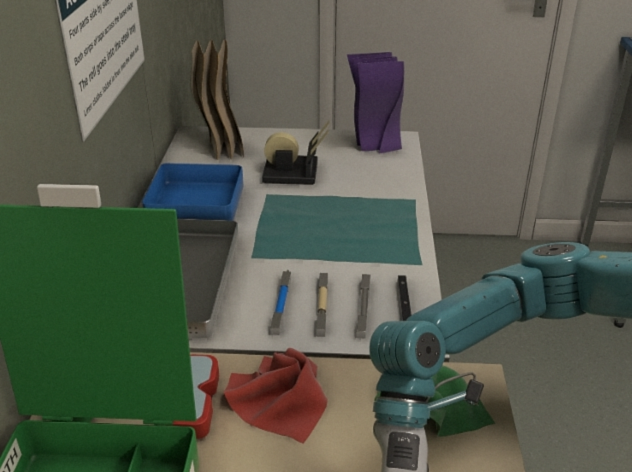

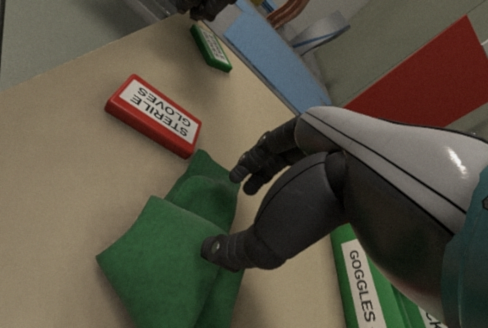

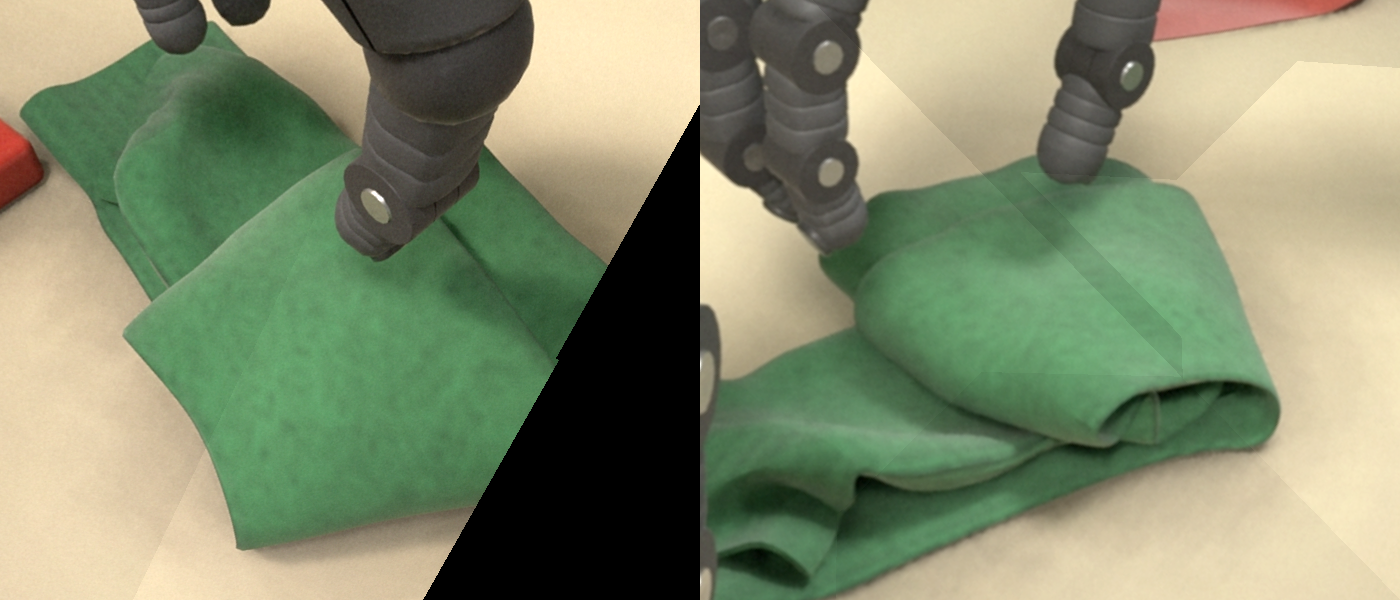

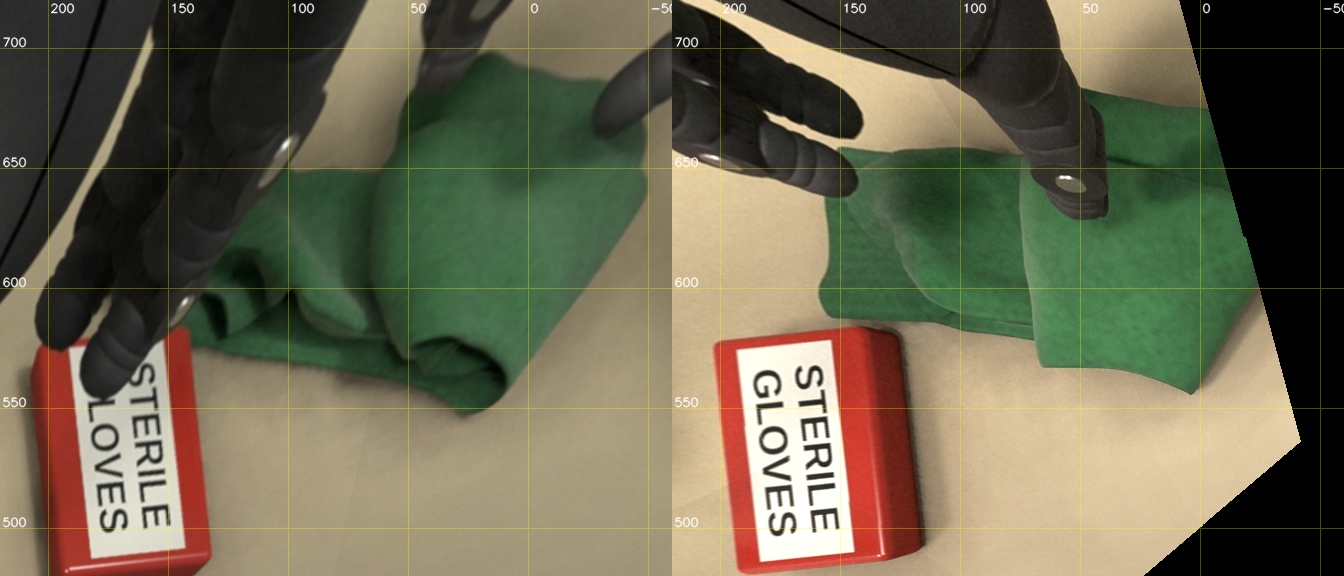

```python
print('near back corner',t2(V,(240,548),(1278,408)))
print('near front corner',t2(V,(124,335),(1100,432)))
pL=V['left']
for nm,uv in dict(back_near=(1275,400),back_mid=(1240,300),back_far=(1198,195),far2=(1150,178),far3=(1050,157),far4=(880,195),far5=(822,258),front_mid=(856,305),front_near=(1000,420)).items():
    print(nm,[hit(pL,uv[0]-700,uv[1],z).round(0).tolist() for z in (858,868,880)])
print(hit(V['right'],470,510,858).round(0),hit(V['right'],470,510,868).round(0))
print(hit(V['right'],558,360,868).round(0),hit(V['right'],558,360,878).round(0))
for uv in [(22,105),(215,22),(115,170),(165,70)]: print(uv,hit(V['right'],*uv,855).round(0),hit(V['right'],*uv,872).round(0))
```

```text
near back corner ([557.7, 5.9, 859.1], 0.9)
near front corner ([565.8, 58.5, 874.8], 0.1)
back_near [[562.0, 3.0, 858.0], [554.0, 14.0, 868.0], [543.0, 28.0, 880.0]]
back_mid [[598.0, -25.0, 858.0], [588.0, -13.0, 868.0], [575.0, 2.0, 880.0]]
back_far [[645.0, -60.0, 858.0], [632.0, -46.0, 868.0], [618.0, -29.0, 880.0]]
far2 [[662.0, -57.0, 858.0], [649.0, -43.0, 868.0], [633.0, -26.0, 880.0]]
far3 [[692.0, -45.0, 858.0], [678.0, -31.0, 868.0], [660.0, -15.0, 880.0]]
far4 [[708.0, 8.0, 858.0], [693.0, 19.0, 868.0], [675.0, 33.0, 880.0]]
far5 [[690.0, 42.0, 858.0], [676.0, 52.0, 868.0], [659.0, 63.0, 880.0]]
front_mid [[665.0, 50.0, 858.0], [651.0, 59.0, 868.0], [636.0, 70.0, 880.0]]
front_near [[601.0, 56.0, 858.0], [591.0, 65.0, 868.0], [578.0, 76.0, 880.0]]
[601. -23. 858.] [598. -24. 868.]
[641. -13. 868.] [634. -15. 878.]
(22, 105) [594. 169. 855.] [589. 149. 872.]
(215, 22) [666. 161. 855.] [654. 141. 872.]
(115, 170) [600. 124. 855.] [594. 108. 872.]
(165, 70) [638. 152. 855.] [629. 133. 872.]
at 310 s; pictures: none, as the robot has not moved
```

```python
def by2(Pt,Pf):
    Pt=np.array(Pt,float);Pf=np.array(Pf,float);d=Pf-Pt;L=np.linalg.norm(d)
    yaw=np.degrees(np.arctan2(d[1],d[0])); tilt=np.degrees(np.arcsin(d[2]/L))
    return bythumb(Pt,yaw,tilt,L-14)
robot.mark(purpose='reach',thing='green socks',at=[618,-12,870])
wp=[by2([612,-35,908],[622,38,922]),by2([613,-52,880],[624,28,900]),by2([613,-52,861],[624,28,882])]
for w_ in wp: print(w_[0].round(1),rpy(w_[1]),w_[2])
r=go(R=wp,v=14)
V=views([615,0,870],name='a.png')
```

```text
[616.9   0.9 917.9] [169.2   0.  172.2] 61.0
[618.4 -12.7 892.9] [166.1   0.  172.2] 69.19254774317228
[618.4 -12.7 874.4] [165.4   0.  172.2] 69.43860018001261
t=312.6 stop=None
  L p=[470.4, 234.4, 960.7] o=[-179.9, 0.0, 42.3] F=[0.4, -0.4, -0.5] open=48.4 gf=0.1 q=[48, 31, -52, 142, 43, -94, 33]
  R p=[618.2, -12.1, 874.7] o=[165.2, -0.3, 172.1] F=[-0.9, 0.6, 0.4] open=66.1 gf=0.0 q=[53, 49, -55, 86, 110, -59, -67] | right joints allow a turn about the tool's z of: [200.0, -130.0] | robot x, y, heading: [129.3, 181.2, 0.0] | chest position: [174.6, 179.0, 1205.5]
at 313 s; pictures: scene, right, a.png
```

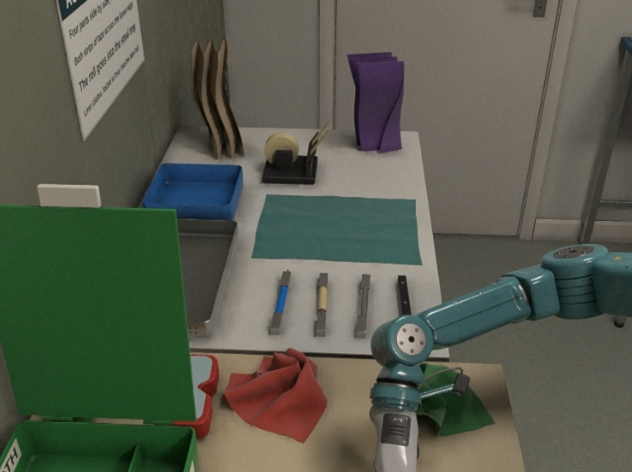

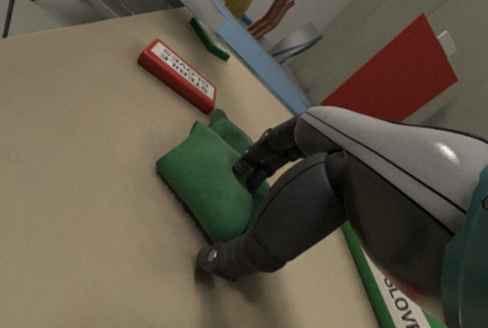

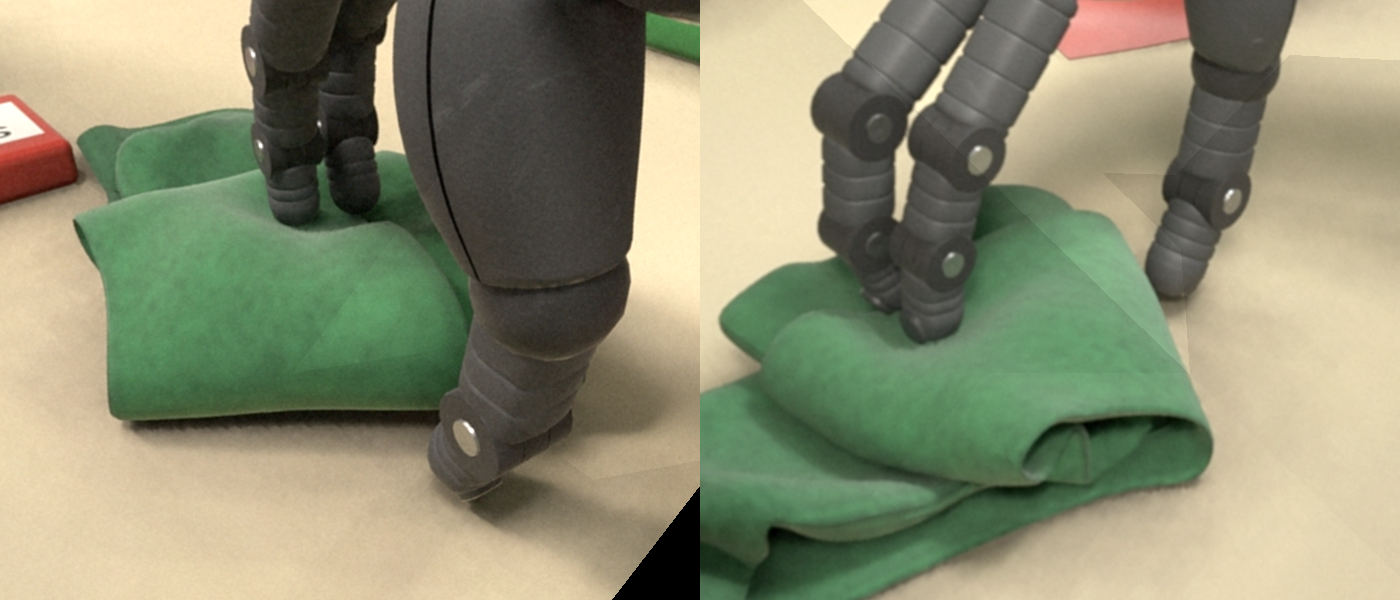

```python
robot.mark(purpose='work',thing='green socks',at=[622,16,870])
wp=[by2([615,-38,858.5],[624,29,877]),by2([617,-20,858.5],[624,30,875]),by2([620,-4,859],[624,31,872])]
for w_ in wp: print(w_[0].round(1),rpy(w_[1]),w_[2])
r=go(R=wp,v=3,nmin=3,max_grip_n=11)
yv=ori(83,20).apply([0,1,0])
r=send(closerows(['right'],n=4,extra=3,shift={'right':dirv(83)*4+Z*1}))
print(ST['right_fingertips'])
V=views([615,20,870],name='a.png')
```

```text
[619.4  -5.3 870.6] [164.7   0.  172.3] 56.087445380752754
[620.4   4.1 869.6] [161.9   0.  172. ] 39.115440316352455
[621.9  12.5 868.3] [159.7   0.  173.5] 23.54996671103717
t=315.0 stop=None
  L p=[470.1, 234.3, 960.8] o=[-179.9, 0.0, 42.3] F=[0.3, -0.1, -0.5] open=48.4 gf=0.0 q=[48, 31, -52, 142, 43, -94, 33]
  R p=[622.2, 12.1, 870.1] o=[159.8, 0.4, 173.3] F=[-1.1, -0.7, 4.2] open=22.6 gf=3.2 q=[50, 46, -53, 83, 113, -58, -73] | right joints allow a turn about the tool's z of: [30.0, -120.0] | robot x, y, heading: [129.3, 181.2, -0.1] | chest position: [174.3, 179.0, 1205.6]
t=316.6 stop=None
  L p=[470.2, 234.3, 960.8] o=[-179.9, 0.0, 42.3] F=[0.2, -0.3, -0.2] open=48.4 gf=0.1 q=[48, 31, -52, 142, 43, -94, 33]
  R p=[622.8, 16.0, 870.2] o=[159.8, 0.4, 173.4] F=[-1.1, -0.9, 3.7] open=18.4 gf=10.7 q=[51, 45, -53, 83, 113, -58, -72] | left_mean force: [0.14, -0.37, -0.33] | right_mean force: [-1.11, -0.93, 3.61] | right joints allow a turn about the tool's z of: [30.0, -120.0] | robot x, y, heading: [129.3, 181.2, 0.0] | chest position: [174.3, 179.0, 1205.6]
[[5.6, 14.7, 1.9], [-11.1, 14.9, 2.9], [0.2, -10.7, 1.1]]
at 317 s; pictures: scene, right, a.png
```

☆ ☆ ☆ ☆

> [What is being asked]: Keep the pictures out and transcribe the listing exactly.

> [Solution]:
```python
print('near back corner',t2(V,(240,548),(1278,408)))
print('near front corner',t2(V,(124,335),(1100,432)))
pL=V['left']
for nm,uv in dict(back_near=(1275,400),back_mid=(1240,300),back_far=(1198,195),far2=(1150,178),far3=(1050,157),far4=(880,195),far5=(822,258),front_mid=(856,305),front_near=(1000,420)).items():
    print(nm,[hit(pL,uv[0]-700,uv[1],z).round(0).tolist() for z in (858,868,880)])
print(hit(V['right'],470,510,858).round(0),hit(V['right'],470,510,868).round(0))
print(hit(V['right'],558,360,868).round(0),hit(V['right'],558,360,878).round(0))
for uv in [(22,105),(215,22),(115,170),(165,70)]: print(uv,hit(V['right'],*uv,855).round(0),hit(V['right'],*uv,872).round(0))
```

```text
near back corner ([557.7, 5.9, 859.1], 0.9)
near front corner ([565.8, 58.5, 874.8], 0.1)
back_near [[562.0, 3.0, 858.0], [554.0, 14.0, 868.0], [543.0, 28.0, 880.0]]
back_mid [[598.0, -25.0, 858.0], [588.0, -13.0, 868.0], [575.0, 2.0, 880.0]]
back_far [[645.0, -60.0, 858.0], [632.0, -46.0, 868.0], [618.0, -29.0, 880.0]]
far2 [[662.0, -57.0, 858.0], [649.0, -43.0, 868.0], [633.0, -26.0, 880.0]]
far3 [[692.0, -45.0, 858.0], [678.0, -31.0, 868.0], [660.0, -15.0, 880.0]]
far4 [[708.0, 8.0, 858.0], [693.0, 19.0, 868.0], [675.0, 33.0, 880.0]]
far5 [[690.0, 42.0, 858.0], [676.0, 52.0, 868.0], [659.0, 63.0, 880.0]]
front_mid [[665.0, 50.0, 858.0], [651.0, 59.0, 868.0], [636.0, 70.0, 880.0]]
front_near [[601.0, 56.0, 858.0], [591.0, 65.0, 868.0], [578.0, 76.0, 880.0]]
[601. -23. 858.] [598. -24. 868.]
[641. -13. 868.] [634. -15. 878.]
(22, 105) [594. 169. 855.] [589. 149. 872.]
(215, 22) [666. 161. 855.] [654. 141. 872.]
(115, 170) [600. 124. 855.] [594. 108. 872.]
(165, 70) [638. 152. 855.] [629. 133. 872.]
at 310 s; pictures: none, as the robot has not moved
```

```python
def by2(Pt,Pf):
    Pt=np.array(Pt,float);Pf=np.array(Pf,float);d=Pf-Pt;L=np.linalg.norm(d)
    yaw=np.degrees(np.arctan2(d[1],d[0])); tilt=np.degrees(np.arcsin(d[2]/L))
    return bythumb(Pt,yaw,tilt,L-14)
robot.mark(purpose='reach',thing='green socks',at=[618,-12,870])
wp=[by2([612,-35,908],[622,38,922]),by2([613,-52,880],[624,28,900]),by2([613,-52,861],[624,28,882])]
for w_ in wp: print(w_[0].round(1),rpy(w_[1]),w_[2])
r=go(R=wp,v=14)
V=views([615,0,870],name='a.png')
```

```text
[616.9   0.9 917.9] [169.2   0.  172.2] 61.0
[618.4 -12.7 892.9] [166.1   0.  172.2] 69.19254774317228
[618.4 -12.7 874.4] [165.4   0.  172.2] 69.43860018001261
t=312.6 stop=None
  L p=[470.4, 234.4, 960.7] o=[-179.9, 0.0, 42.3] F=[0.4, -0.4, -0.5] open=48.4 gf=0.1 q=[48, 31, -52, 142, 43, -94, 33]
  R p=[618.2, -12.1, 874.7] o=[165.2, -0.3, 172.1] F=[-0.9, 0.6, 0.4] open=66.1 gf=0.0 q=[53, 49, -55, 86, 110, -59, -67] | right joints allow a turn about the tool's z of: [200.0, -130.0] | robot x, y, heading: [129.3, 181.2, 0.0] | chest position: [174.6, 179.0, 1205.5]
at 313 s; pictures: scene, right, a.png
```




```python
robot.mark(purpose='work',thing='green socks',at=[622,16,870])
wp=[by2([615,-38,858.5],[624,29,877]),by2([617,-20,858.5],[624,30,875]),by2([620,-4,859],[624,31,872])]
for w_ in wp: print(w_[0].round(1),rpy(w_[1]),w_[2])
r=go(R=wp,v=3,nmin=3,max_grip_n=11)
yv=ori(83,20).apply([0,1,0])
r=send(closerows(['right'],n=4,extra=3,shift={'right':dirv(83)*4+Z*1}))
print(ST['right_fingertips'])
V=views([615,20,870],name='a.png')
```

```text
[619.4  -5.3 870.6] [164.7   0.  172.3] 56.087445380752754
[620.4   4.1 869.6] [161.9   0.  172. ] 39.115440316352455
[621.9  12.5 868.3] [159.7   0.  173.5] 23.54996671103717
t=315.0 stop=None
  L p=[470.1, 234.3, 960.8] o=[-179.9, 0.0, 42.3] F=[0.3, -0.1, -0.5] open=48.4 gf=0.0 q=[48, 31, -52, 142, 43, -94, 33]
  R p=[622.2, 12.1, 870.1] o=[159.8, 0.4, 173.3] F=[-1.1, -0.7, 4.2] open=22.6 gf=3.2 q=[50, 46, -53, 83, 113, -58, -73] | right joints allow a turn about the tool's z of: [30.0, -120.0] | robot x, y, heading: [129.3, 181.2, -0.1] | chest position: [174.3, 179.0, 1205.6]
t=316.6 stop=None
  L p=[470.2, 234.3, 960.8] o=[-179.9, 0.0, 42.3] F=[0.2, -0.3, -0.2] open=48.4 gf=0.1 q=[48, 31, -52, 142, 43, -94, 33]
  R p=[622.8, 16.0, 870.2] o=[159.8, 0.4, 173.4] F=[-1.1, -0.9, 3.7] open=18.4 gf=10.7 q=[51, 45, -53, 83, 113, -58, -72] | left_mean force: [0.14, -0.37, -0.33] | right_mean force: [-1.11, -0.93, 3.61] | right joints allow a turn about the tool's z of: [30.0, -120.0] | robot x, y, heading: [129.3, 181.2, 0.0] | chest position: [174.3, 179.0, 1205.6]
[[5.6, 14.7, 1.9], [-11.1, 14.9, 2.9], [0.2, -10.7, 1.1]]
at 317 s; pictures: scene, right, a.png
```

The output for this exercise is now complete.